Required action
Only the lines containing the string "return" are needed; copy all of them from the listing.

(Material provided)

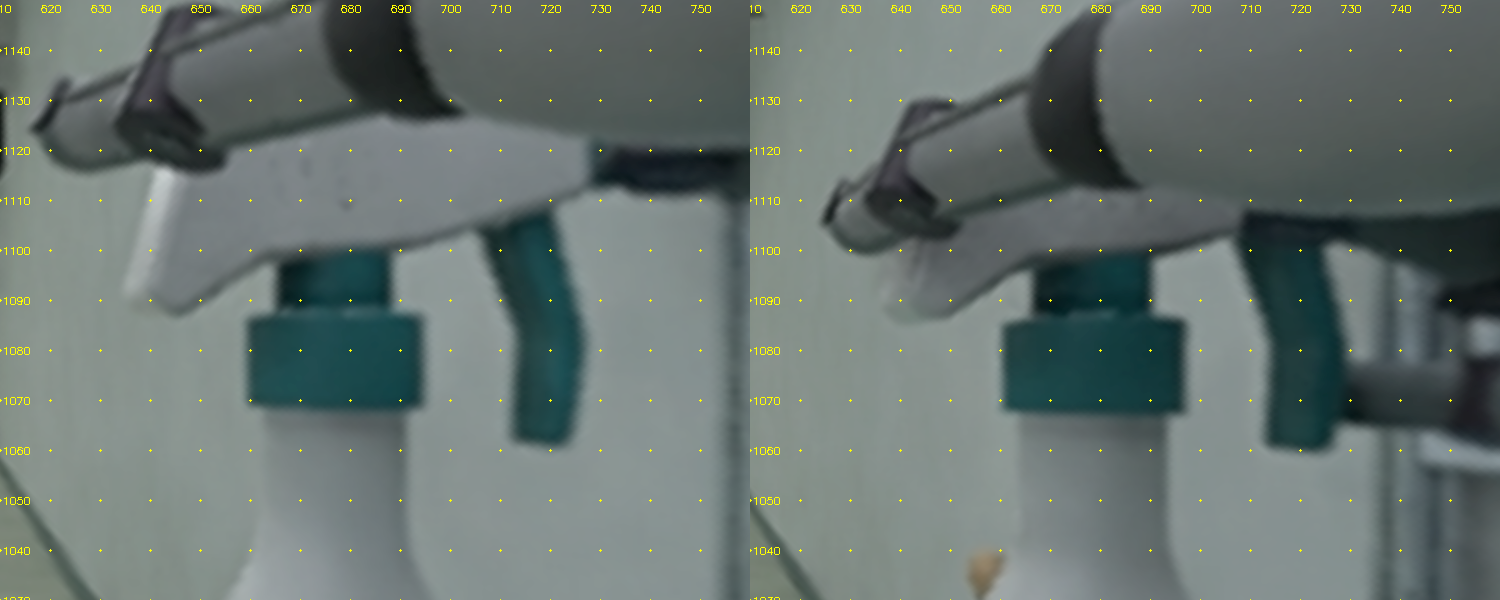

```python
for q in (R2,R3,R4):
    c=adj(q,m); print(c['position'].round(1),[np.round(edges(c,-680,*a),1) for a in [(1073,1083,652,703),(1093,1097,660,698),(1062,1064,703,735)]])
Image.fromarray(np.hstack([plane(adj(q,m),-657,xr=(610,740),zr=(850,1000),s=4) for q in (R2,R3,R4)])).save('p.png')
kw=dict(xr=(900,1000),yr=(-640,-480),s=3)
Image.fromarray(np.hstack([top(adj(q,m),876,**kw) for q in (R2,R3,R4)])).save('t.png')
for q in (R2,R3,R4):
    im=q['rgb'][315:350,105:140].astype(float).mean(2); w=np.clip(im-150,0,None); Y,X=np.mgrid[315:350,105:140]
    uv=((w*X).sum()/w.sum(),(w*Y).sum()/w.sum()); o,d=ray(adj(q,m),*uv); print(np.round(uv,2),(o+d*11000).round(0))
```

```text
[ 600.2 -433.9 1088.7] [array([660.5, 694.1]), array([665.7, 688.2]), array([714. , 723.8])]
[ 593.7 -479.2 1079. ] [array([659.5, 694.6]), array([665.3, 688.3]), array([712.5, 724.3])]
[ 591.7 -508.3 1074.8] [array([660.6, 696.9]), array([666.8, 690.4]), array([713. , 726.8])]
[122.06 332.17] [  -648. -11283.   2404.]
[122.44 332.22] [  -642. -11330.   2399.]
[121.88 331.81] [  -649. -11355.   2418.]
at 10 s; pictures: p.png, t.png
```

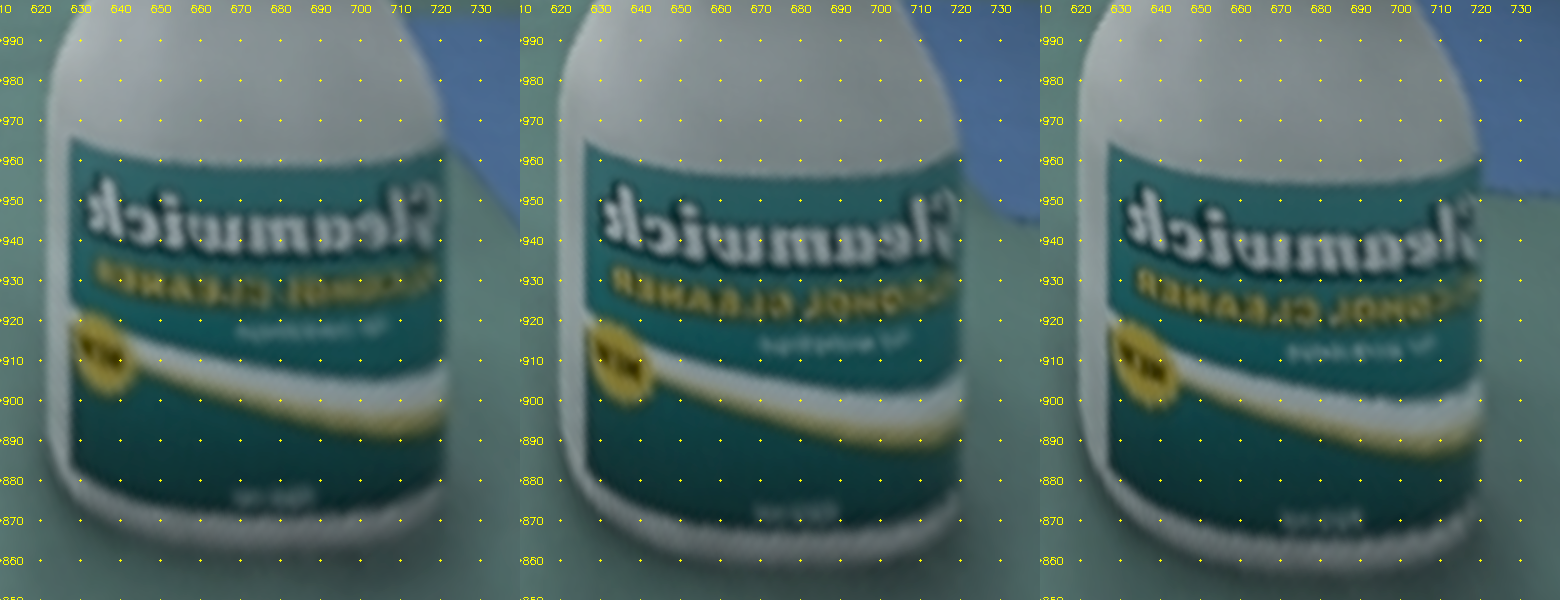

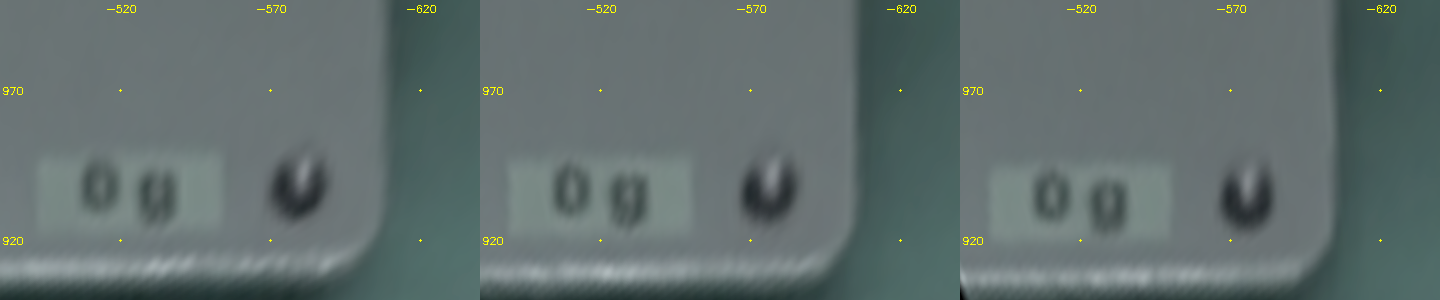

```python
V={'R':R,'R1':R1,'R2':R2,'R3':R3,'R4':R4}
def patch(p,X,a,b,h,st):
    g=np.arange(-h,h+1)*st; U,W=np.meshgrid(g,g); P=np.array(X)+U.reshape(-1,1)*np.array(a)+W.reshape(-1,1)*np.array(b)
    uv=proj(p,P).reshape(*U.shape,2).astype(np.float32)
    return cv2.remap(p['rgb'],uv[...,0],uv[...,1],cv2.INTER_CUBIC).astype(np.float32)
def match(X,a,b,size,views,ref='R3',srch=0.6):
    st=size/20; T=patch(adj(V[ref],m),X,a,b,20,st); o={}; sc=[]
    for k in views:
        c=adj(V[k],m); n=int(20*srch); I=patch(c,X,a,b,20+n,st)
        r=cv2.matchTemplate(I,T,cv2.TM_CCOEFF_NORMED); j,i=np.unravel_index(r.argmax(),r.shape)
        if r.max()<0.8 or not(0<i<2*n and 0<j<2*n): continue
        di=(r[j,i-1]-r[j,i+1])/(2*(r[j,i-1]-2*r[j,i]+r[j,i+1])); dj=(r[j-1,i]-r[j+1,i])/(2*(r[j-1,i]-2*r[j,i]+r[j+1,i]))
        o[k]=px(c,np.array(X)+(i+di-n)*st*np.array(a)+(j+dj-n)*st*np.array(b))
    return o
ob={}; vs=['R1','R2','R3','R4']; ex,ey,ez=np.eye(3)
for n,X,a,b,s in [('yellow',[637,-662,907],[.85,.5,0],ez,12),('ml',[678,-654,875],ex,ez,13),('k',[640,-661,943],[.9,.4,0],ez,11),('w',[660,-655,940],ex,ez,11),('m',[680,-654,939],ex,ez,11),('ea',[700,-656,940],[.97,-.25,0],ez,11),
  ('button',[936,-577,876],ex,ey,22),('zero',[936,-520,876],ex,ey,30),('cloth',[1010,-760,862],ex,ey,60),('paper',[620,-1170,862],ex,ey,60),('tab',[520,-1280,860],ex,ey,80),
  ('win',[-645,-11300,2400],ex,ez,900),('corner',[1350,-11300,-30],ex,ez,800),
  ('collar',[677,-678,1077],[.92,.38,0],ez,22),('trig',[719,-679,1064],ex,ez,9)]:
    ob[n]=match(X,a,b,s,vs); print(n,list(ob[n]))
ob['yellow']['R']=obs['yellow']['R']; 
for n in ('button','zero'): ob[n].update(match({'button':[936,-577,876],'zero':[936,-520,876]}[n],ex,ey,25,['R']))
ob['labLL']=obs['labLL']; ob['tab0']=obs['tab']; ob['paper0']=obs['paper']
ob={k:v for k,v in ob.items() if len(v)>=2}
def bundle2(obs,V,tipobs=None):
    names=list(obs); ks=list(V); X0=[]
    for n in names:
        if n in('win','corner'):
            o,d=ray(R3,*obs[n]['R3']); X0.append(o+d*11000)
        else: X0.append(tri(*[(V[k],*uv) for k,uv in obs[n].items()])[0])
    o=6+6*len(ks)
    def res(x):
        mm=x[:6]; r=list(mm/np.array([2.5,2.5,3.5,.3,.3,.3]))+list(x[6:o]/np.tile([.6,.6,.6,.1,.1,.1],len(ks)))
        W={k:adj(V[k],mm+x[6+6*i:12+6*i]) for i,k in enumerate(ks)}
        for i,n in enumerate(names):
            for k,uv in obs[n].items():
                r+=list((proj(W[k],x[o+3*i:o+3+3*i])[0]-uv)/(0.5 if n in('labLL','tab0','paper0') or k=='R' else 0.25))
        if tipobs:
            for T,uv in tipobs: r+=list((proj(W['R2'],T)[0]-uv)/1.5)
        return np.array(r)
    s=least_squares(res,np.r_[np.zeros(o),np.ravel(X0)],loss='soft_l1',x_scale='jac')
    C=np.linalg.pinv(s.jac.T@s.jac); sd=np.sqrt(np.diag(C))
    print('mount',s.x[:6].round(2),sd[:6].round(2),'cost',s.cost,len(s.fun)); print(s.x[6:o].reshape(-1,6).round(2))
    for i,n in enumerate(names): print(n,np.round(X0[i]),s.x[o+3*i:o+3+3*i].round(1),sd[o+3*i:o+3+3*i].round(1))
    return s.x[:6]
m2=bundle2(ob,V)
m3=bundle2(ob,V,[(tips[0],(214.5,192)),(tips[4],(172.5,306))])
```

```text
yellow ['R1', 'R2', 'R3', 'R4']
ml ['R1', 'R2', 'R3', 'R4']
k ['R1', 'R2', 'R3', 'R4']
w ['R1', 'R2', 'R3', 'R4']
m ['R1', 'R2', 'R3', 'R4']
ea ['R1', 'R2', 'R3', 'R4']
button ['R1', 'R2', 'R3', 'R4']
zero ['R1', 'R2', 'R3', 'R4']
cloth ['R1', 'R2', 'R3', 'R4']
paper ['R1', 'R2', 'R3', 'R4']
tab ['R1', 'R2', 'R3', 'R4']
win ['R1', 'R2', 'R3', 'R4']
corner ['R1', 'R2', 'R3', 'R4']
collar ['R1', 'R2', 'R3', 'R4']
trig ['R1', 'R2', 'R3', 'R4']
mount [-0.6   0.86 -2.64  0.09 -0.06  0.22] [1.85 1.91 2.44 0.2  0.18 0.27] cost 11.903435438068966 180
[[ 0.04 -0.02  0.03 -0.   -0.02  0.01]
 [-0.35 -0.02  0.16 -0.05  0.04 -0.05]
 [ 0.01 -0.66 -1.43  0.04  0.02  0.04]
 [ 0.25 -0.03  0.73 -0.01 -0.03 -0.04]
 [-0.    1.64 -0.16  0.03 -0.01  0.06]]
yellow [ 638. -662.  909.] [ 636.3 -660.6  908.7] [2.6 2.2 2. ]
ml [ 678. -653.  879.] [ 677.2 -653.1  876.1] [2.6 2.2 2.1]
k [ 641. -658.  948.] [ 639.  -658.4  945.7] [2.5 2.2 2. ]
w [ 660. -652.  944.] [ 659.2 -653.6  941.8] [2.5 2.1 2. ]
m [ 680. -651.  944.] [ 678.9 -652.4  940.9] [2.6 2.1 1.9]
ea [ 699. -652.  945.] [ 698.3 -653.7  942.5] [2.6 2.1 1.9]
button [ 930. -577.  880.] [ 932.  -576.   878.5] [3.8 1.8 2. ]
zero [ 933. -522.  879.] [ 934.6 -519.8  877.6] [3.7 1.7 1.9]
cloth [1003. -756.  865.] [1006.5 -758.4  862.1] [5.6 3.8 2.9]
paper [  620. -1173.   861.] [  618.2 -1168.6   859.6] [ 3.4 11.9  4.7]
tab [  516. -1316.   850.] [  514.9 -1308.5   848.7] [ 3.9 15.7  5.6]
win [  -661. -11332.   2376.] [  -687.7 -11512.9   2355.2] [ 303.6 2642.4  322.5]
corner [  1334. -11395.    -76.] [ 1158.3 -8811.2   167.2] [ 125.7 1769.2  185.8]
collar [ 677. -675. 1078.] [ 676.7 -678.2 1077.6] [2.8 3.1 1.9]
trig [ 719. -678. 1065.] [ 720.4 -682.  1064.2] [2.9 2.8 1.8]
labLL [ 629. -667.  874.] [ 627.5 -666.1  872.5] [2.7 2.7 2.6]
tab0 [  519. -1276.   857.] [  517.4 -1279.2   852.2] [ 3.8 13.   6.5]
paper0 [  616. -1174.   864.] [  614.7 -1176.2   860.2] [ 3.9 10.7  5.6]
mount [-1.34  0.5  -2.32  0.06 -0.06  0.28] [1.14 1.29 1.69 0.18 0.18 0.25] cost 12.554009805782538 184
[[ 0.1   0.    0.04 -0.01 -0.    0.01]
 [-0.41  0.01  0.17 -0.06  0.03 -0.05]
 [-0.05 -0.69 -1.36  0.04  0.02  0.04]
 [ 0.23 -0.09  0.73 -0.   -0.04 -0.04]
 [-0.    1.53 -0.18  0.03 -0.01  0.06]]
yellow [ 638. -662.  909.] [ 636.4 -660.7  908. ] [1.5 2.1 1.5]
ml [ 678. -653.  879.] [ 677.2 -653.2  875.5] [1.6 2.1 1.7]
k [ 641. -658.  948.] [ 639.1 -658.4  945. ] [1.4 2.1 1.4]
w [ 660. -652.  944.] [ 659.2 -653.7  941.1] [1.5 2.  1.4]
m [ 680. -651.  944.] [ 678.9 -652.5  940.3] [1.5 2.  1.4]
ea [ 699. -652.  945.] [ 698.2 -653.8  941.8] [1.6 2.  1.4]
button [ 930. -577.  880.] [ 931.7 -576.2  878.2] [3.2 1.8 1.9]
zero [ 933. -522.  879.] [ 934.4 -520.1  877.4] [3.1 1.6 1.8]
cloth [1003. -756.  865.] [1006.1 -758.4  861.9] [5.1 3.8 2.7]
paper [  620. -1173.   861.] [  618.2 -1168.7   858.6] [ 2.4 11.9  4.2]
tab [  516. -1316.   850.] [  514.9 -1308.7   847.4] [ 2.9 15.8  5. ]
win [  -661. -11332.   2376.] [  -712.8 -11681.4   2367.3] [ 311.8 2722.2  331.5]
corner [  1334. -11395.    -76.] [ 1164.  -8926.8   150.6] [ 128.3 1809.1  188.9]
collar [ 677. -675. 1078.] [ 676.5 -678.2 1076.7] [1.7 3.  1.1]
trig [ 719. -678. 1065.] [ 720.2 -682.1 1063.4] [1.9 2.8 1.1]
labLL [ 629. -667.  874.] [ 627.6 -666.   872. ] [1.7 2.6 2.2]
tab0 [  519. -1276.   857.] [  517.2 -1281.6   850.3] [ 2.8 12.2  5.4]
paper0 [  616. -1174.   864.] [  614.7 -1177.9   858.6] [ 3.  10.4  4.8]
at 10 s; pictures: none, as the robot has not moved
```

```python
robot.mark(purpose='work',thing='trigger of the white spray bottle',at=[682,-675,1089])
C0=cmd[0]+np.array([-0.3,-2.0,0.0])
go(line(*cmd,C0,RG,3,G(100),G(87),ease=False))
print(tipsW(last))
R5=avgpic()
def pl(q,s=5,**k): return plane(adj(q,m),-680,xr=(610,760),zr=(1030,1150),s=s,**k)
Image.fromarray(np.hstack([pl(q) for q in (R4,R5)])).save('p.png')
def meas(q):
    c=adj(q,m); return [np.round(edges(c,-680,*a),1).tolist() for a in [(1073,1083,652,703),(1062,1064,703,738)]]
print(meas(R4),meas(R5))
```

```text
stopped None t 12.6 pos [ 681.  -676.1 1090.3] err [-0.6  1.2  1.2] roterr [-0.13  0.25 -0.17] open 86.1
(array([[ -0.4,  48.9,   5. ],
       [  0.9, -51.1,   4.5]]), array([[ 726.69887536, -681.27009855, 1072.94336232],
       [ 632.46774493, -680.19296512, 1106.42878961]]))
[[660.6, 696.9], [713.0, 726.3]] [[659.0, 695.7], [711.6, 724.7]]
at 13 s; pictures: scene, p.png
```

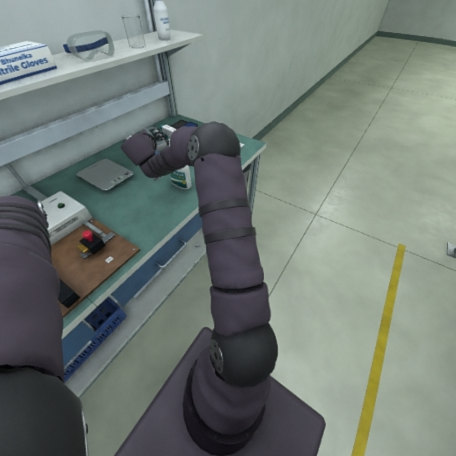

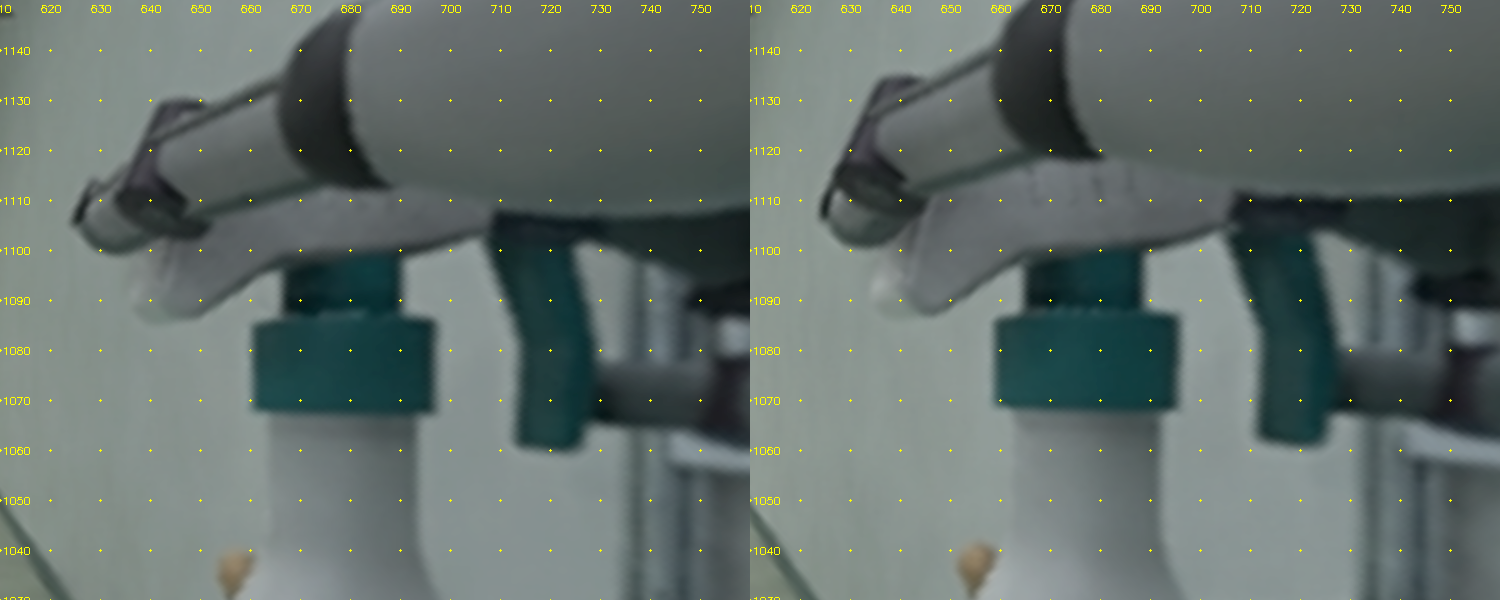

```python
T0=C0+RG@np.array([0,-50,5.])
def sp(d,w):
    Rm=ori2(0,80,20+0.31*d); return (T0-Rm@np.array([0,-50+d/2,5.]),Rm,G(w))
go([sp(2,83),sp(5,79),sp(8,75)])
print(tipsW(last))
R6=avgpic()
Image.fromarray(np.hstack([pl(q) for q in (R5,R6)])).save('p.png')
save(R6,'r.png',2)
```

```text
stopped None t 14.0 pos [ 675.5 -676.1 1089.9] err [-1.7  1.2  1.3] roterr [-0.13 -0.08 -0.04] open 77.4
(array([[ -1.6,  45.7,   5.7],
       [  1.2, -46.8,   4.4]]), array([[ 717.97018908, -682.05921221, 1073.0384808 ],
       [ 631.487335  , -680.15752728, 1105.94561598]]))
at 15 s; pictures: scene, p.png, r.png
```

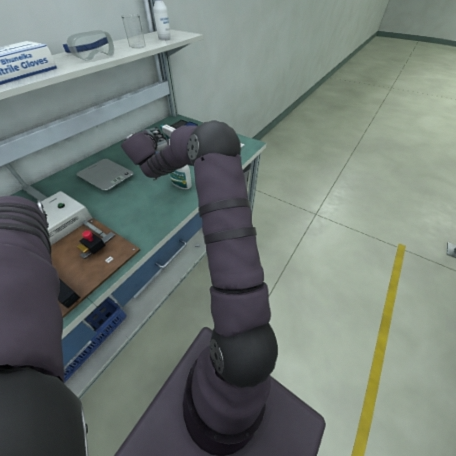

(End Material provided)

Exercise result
    return cv2.remap(p['rgb'],uv[...,0],uv[...,1],cv2.INTER_CUBIC).astype(np.float32)
    return o
        return np.array(r)
    return s.x[:6]
def pl(q,s=5,**k): return plane(adj(q,m),-680,xr=(610,760),zr=(1030,1150),s=s,**k)
    c=adj(q,m); return [np.round(edges(c,-680,*a),1).tolist() for a in [(1073,1083,652,703),(1062,1064,703,738)]]
    Rm=ori2(0,80,20+0.31*d); return (T0-Rm@np.array([0,-50+d/2,5.]),Rm,G(w))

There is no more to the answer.